Представь себе три комнатки: мебель – некрашеный стол, дюжина стульев, таящих занозы, семь постелей – сплошь деревянных, без матрацов, с перекладинами вместо днища, и одной кушетки, купленной по случаю. И все. На перекладины протягивается тюфяк – но чувствуешь насквозь деревянные ребра эти, так что утром такая ломота… а в кушетке обитают клопы, которые исчезли было после скипидарной атаки, но вот сегодня появились на потолке, откуда они будут ночью, как жаворонки, падать на спящих – на меня и на Кирилла: я ему рассказал, что двенадцати (через «е» правильнее) клопов довольно, чтобы умертвить человека, но, вспомнив, как ты чудно говоришь: он ведь маленький! – взял, как говорится, слова свои обратно. Добавь ко всему этому неистовый холод в комнатах и нежеланье двух изразцовых печь топиться (что, конечно, для них было бы неприятно), и ты получишь изображенье нашей жизни здесь. Денег нет совершенно, вилок тоже, так что приходится питаться бутербродами. При первой возможности я перевезу маму обратно в Берлин, куда сам приезжаю 5 апреля – минус восемьдесят пять дней (высчитала?). Прагу я еще не видал – да вообще мы с нею в ссоре.

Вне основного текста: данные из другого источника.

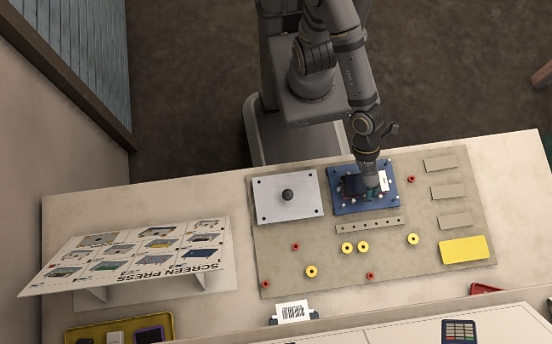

Слушай: как только буду иметь возможность, позвоню тебе отсюда по единственному телефону, находящемуся в этом городе: в доме Крамаржа. Постараюсь – двадцать третьего (ст. ст.) в 7 часов.

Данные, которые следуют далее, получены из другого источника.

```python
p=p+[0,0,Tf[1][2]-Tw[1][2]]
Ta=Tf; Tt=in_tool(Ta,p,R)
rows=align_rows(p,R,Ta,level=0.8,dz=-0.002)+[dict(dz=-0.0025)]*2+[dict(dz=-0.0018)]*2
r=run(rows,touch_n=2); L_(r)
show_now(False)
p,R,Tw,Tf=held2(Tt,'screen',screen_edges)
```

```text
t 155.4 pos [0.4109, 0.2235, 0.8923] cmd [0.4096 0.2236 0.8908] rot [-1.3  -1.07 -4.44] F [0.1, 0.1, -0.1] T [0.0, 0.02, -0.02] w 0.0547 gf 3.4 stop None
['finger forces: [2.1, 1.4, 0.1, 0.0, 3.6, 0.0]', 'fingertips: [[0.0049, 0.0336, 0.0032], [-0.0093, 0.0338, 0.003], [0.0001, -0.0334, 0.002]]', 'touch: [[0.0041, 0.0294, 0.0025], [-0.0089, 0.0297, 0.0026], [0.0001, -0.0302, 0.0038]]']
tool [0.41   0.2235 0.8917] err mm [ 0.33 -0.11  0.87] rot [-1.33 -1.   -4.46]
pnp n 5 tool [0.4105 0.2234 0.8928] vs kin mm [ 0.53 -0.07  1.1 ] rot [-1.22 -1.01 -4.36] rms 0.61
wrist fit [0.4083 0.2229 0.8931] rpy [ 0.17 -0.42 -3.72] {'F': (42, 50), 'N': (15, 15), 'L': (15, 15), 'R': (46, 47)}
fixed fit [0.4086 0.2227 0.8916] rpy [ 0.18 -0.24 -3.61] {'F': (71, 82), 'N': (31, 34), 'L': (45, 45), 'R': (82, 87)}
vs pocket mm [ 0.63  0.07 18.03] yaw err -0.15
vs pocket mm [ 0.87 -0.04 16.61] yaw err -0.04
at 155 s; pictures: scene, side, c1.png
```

Я тебя очень люблю. Нехорошо люблю (не сердись, мое счастье). Хорошо люблю. Зубы твои люблю. Сейчас я работал, сидел у меня Морн, – он просит передать тебе «сердечный привет». Любовь моя, знаешь, мне просто очень скучно без тебя. У меня такое чувство, будто ты все стоишь на вокзале, как я видел тебя на последях, – точно так же, как тебе, вероятно, все кажется, что я стою у вагонного окна, в котелке. До суда – испанский твой роман прелестен, дальше – плохо. Завтра передам пакет.
Как мне хотелось бы, чтоб ты сейчас мне говорила – проникновенно так: но ты ведь мне обещал?!. Люблю тебя, мое солнце, моя жизнь, люблю твои глаза – закрытые, все хвостики твоих мыслей, твои протяжные гласные, всю душу твою от головы до пят. Я устал. Ложусь. Люблю тебя.
4. 31 (?) декабря 1923 г.
3(1) – XII —23
Trida Svornosty, 37
Smichov Praha
От тебя еще ни слова, моя любовь, – вероятно, завтра будет. А если нет? Знаешь, я не думал, что я так заскучаю по тебе («Ах, ты не думал!..»). Нет, – это просто оборот речи, чтобы сказать тебе, моя хорошая, мое счастье, how I long for you (как ты мне нужна). А меж тем я отсюда выберусь только 17-го – хочу кончить моего Морна, а то еще один переезд, и он рассыплется. Это человек, который совершенно не переносит чувство новоселья. Вчера за весь день я написал всего
Только что я написал Татаринову, прося его 6-го или 7-го поместить в «Руле» объявленье, что я (имя рек) ищу комнату с пансионом в русской семье. Иначе выйдет слишком дорого. Твой пакет я, к сожаленью, оставил в поезде. Я в «полном отчаяньи»! На самом же деле я третьего дня отнес его по адресу, – который ты написала едва слышным шепотом… Знаешь, что мне сейчас захотелось? Видеть, как ты приседаешь на одно колено, всходя с мостовой на панель (Аставь!..). Я тебя сегодня так люблю, что, кажется, пишу глупости.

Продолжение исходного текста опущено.